In 1995, high-school senior Isabelle, who goes by Izzy, visits Willard State Asylum with her foster mother, Peg, who has access to the building as a museum curator. Being near an institution for those with mental illnesses reminds Izzy of her birth mother being admitted to Elmira Psychiatric Center. On the grounds, Izzy finds goslings that she thinks are dead but were only pretending to be. Izzy passes by Willard’s cemetery, main building, and patient wards. She is struck by the wire cages around fire escapes.

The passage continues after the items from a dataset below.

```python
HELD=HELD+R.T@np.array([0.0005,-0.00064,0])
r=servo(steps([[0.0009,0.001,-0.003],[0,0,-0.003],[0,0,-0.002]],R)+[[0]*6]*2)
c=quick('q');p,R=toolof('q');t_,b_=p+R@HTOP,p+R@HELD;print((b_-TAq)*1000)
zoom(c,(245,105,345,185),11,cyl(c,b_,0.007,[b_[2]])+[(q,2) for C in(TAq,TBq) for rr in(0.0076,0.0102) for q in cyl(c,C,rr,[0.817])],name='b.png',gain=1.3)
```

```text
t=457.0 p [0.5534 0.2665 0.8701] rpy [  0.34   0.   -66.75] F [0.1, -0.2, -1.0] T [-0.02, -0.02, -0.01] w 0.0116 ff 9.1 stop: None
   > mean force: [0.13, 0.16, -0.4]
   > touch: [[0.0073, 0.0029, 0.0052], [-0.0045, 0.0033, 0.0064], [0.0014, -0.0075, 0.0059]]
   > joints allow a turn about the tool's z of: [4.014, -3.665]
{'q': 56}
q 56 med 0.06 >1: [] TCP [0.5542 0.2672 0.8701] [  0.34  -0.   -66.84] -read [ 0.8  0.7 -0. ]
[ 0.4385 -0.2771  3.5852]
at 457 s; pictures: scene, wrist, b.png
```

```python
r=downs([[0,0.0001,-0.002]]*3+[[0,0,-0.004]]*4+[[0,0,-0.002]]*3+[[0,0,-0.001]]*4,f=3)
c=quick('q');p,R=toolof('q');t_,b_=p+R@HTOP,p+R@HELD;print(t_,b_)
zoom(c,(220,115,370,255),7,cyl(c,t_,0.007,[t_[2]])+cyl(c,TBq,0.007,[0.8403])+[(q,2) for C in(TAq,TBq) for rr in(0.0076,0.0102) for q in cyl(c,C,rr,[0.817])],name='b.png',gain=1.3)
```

Peg tells Izzy about Willard’s first patient, Mary Rote, who arrived by boat in 1869. Over time, patients began to be treated poorly: Half of the residents died in the institution. Izzy reflects on how well Peg and her husband, Harry, treat her. She’s worried that her current living situation is “too good to be true” (6). Peg asks if Izzy is hot and offers to buy her short-sleeve shirts. Izzy says she prefers long-sleeved shirts and thinks about the scars from self-harm that the sleeves cover.
Patients from Elmira Psychiatric Center, which is nearby, are out for a walk. Izzy shares that her biological mother was admitted there. Peg apologizes for being unaware of this fact and offers to listen if Izzy ever wants to talk about her mother.